To use the default tokenizer you can use the following code:

tokenizer = Tokenizer(max_len=16)
tokenizer.load_from_pretrained(load_default_tokenizer=True)
This will load the default tokenizer, which can handle most of the Sinhala corpus you will encounter. In addition to Sinhala characters, the default tokenizer also includes punctuation marks and numbers. However, if you need more control over tokenization, you can train your own tokenizer using the following code:

tokenizer = Tokenizer(max_len=16)
tokenizer.train(corpus_list)
Once you have trained your own tokenizer you can use it to tokenize your data. To tokenize your data you can use the following code:
tokenizer("ආයුබෝවන්")
# ['ආ', 'යු', 'බෝ', 'ව', 'න්']
If you need to save the tokenizer you can use below code to preserve learned vocabulary.

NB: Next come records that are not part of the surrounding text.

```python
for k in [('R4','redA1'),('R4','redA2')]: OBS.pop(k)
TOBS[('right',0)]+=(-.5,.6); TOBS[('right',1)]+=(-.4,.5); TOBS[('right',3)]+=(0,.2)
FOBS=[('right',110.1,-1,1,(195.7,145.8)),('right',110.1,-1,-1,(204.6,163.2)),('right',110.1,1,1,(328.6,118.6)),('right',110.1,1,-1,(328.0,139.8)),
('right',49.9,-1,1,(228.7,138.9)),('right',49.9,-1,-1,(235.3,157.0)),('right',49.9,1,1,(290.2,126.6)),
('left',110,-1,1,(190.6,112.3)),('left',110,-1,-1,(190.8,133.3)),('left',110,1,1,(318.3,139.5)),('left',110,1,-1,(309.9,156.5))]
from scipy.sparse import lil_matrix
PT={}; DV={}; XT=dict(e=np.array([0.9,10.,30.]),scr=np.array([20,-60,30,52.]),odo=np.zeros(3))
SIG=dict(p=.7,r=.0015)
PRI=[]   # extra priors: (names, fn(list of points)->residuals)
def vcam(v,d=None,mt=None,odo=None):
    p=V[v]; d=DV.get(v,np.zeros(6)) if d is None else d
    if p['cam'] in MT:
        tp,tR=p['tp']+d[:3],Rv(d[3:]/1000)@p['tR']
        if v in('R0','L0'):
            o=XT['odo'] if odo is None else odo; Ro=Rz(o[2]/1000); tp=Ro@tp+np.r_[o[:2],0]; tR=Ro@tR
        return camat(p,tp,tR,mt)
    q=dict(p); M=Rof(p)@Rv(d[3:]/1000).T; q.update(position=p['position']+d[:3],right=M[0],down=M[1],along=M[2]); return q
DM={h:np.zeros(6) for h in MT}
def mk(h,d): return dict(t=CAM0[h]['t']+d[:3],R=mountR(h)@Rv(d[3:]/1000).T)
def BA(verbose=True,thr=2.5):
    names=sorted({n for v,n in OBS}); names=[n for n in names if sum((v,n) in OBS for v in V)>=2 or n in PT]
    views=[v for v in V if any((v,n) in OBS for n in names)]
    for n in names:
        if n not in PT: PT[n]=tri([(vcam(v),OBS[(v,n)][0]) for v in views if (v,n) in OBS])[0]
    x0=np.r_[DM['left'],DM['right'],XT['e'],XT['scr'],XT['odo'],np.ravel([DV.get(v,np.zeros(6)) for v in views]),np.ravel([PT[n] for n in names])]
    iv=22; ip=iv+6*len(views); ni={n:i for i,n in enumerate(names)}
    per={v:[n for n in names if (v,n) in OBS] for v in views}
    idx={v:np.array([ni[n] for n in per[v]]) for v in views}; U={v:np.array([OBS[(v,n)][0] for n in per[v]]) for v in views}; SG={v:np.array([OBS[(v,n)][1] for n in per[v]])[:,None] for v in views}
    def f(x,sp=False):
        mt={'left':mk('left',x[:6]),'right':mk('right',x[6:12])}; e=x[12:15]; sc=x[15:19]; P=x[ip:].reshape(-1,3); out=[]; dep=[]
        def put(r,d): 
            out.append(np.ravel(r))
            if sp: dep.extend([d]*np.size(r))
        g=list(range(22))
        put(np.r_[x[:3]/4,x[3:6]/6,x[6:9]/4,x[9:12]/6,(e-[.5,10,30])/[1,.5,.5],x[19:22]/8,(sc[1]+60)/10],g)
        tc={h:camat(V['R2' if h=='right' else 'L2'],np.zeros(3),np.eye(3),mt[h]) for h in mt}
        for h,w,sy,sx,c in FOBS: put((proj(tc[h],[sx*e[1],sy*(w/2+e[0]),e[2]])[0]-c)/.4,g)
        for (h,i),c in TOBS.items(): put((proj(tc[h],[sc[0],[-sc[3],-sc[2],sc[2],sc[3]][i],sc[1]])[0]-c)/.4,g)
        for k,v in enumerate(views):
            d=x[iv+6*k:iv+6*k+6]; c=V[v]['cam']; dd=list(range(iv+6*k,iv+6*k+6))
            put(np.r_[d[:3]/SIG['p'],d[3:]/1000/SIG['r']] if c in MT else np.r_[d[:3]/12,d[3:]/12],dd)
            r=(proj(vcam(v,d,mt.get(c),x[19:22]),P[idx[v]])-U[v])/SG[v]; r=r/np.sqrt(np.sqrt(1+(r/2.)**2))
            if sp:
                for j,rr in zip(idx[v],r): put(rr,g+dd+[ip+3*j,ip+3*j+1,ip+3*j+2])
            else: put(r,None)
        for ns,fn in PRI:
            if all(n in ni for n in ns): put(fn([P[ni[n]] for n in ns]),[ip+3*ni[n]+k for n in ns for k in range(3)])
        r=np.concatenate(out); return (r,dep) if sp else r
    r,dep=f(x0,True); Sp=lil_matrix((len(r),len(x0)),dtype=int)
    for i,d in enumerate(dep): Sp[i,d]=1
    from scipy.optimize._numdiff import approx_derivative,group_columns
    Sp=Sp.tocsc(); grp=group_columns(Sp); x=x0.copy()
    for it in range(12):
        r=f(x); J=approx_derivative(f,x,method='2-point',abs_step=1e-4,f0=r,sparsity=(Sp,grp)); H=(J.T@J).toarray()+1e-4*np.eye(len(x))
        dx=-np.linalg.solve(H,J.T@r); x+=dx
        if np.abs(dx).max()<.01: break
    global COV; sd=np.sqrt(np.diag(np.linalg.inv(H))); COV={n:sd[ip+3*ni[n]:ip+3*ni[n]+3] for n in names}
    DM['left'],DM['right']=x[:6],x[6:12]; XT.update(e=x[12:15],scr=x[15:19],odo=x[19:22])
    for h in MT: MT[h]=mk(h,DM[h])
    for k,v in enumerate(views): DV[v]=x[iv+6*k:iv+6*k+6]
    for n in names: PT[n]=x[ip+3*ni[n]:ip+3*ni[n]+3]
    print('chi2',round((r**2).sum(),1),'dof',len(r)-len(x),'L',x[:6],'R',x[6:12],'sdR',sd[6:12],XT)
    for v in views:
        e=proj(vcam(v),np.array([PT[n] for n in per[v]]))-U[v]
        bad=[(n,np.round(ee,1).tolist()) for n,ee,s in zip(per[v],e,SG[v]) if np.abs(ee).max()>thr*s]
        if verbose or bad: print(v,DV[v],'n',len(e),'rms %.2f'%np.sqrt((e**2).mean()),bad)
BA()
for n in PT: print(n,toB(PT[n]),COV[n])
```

tokenizer.save_pretrained("path/to/save/tokenizer")

Transliteration

Coming soon

Romanization

Coming soon

ASR

Coming soon

Typo Correction

We offer basic typo correction functionality. For simplicity, we currently use an n-gram language model. To use the typo correction functionality, you can use the following code:

from sinlib.spellcheck import TypoDetector
typo_corrector = TypoDetector()
typo_corrector("අපකරියට ගිය")
# 'අපකීර්තියට ගිය'
We are working on adding more advanced typo correction functionality in the future.

Utilities

Coming soon

Contributing

Contributions are welcome! Please feel free to submit a Pull Request.

License

This project is licensed under the MIT License - see the LICENSE file for details.